On the semiconductor-element mounting surface of second wiring board (wiring film) 150, pads (34-1p) are sparse-pitch pads, and pads (34p-2) are dense-pitch pads to correspond to the pad pitches on semiconductor elements.
Next, when the focus is on first wiring board (printed wiring board) 100, all pads (8up) are sparse-pitch pads, and the circuit patterns are formed to be sparse. To correspond to the pad pitch of first wiring board 100, the pads of second wiring board 150 formed on the surface facing the first wiring board are sparse-pitch pads.
Regarding the pitches of pads in a semiconductor element, those shown in the drawings can be employed for a logic element, responding to a user's need. Also, a side-by-side mounting-type memory element may employ the pad pitches shown in the drawings to achieve high-speed interface with a logic element.

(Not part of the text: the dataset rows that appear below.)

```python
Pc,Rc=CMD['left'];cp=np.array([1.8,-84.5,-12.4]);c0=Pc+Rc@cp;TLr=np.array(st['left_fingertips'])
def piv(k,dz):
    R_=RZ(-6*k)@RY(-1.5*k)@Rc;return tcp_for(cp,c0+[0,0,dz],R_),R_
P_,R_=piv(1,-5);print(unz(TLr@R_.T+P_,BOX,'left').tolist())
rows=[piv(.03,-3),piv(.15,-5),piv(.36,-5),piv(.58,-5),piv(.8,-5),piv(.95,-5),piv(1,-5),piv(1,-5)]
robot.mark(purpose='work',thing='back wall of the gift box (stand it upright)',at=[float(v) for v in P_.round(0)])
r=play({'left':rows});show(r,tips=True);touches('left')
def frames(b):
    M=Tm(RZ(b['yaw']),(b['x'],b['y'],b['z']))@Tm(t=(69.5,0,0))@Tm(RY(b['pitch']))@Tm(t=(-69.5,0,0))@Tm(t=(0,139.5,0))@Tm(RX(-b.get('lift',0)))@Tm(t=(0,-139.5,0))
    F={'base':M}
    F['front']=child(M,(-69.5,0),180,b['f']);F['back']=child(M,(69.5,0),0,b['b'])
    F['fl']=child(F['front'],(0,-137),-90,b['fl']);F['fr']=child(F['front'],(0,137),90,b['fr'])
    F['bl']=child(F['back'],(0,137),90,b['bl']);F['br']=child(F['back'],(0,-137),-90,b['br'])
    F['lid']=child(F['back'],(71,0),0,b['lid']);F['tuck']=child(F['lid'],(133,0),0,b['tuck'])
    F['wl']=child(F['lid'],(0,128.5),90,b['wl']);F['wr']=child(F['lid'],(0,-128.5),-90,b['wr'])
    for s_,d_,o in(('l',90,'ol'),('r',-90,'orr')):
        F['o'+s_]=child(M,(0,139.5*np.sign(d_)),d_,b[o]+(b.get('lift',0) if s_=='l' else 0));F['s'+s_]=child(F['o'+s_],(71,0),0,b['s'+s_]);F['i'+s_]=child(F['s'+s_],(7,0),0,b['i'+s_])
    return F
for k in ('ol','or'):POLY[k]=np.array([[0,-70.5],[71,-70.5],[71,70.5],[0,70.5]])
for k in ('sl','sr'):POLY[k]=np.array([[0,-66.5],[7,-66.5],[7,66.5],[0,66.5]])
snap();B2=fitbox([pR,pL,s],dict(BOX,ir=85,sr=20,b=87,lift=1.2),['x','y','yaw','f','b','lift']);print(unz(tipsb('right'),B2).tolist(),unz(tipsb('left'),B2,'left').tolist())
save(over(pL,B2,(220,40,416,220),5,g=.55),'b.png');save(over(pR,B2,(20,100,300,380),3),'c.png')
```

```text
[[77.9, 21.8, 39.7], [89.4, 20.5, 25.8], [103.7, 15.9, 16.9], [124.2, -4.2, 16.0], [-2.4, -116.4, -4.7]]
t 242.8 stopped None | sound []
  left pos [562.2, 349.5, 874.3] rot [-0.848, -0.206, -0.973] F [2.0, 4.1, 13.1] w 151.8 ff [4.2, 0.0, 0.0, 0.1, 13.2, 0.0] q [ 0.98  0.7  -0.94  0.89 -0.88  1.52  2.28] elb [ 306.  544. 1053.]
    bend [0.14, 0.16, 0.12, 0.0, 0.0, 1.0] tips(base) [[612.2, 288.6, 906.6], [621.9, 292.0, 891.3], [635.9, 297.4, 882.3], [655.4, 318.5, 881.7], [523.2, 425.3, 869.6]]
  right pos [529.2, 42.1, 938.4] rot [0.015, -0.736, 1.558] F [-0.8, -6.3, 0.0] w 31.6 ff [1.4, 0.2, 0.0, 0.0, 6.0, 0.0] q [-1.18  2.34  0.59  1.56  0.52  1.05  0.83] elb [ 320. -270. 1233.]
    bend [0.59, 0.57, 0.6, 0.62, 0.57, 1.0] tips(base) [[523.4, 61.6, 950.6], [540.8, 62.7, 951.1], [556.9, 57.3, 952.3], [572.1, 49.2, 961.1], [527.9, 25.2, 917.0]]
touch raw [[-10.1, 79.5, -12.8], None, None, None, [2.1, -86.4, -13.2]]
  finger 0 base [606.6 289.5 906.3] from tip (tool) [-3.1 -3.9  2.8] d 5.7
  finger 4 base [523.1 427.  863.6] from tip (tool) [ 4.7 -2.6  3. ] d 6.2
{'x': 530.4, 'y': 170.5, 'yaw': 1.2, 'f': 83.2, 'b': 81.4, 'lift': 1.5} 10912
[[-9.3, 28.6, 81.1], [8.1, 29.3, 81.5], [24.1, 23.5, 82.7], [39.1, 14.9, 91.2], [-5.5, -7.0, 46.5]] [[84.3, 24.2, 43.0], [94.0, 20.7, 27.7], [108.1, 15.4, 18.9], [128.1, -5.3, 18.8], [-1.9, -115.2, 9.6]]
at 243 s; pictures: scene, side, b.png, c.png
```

Among the pads of DRAM 22, pads (22p-2) for electrical connection with MPU 24 are formed to be positioned closer to MPU 24 as shown in the drawings. In the same manner, among the pads of MPU 24, pads (24p-2) for electrical connection with DRAM 22 are formed to be positioned closer to DRAM 22.

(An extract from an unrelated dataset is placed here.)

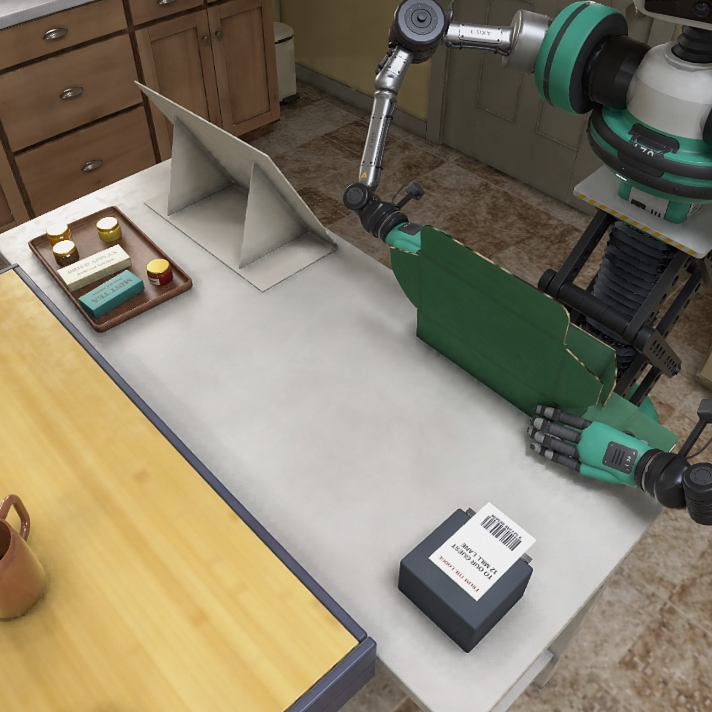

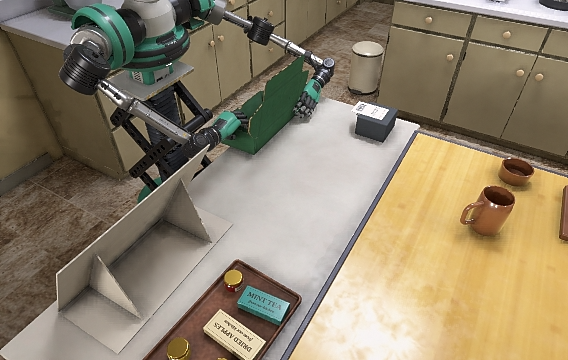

Generally, in electronic components such as personal computers and server computers, a program and data are transferred in response to a job command from a high-capacity memory device (HDD, for example) (not shown) with a relatively slow read/write capability to a semiconductor element with a relatively small capacity but with a high-speed read/write capability (memory element 22, for example), and the program is further transferred to logic element 24. To execute the program, data are sequentially called from memory element 22 to logic element 24 and computed, and the computation results are transferred from logic element 24 to be written sequentially to memory element 22. After the job is completed, the processed results are transferred to the high-capacity memory device. As described, while data are processed, data are transferred frequently in large quantities between memory element 22 and logic element 24.

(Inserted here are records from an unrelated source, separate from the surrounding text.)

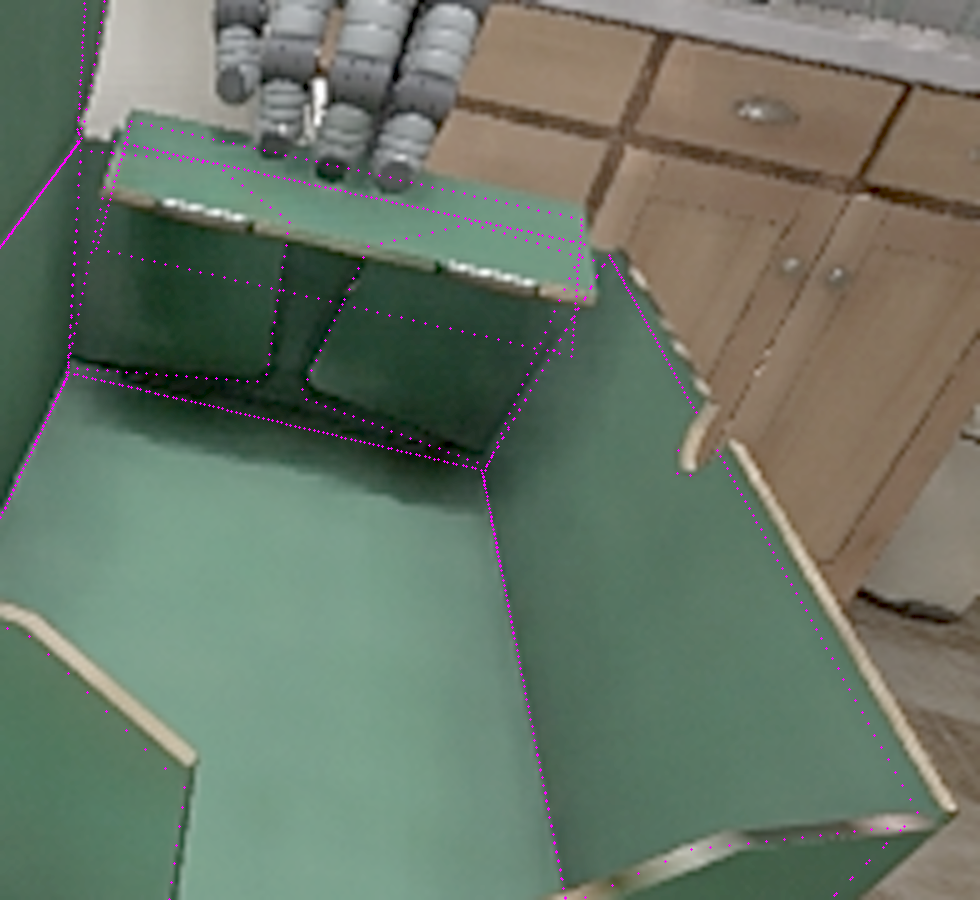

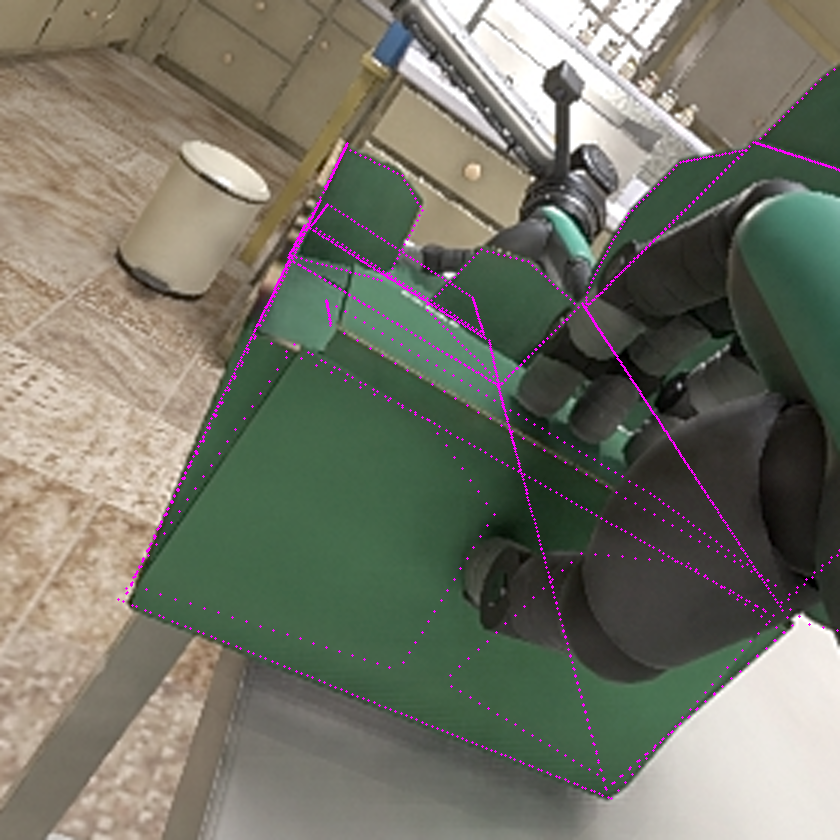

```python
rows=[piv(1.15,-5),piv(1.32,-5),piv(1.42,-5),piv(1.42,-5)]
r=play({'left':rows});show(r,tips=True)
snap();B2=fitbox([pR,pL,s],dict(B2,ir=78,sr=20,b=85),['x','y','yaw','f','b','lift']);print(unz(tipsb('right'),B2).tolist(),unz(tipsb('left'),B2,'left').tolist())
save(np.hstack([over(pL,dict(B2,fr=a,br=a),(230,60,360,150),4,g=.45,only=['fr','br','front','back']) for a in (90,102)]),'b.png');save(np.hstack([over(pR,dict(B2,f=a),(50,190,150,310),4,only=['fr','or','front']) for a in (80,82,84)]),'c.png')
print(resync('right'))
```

Accordingly, as shown in the drawings, in an example where DRAM 22 and MPU 24 are mounted to be connected by second wiring board 150, pads of each element are formed in close proximity to each other. Such a mounting example is especially preferable since the distance from the pads of one element to the pads of another element (namely, wiring length in second wiring board 150) is reduced, and signal transmission lag is thereby further shortened. In such a mounting method, pads on the semiconductor-element mounting surface of second wiring board 150 are set as dense-pitch in the central portion and as sparse-pitch on either end, as seen in the drawings.
However, such pad formation is not limited to an example where there are severe requirements regarding transmission lag. Namely, the present embodiment is not limited to an example where regions for pads are divided into a region for sparse-pitch pads and a region for dense-pitch pads for connection of semiconductor elements (22, 24). It is an option to form multiple dense-pitch pad regions and multiple sparse-pitch pad regions and to arrange them in any desired positions. Moreover, when a second wiring board is formed by a semiconductor process, sparse-pitch pads and dense-pitch pads may coexist as long as the minimum pad pitch (minimum distance between pads) is within the limitations of manufacturing fine patterns.
Since second wiring board 150 is formed by a semiconductor manufacturing process, fine patterns are formed. Also, the same as an interposer, it also works as a pitch converter. Namely, on the semiconductor-element mounting surface of second wiring board 150, dense-pitch pads and sparse-pitch pads are both formed. The pad pitch on the surface of second wiring board 150 facing the first wiring board is sparse, due to the technological limitations of manufacturing first wiring board 100.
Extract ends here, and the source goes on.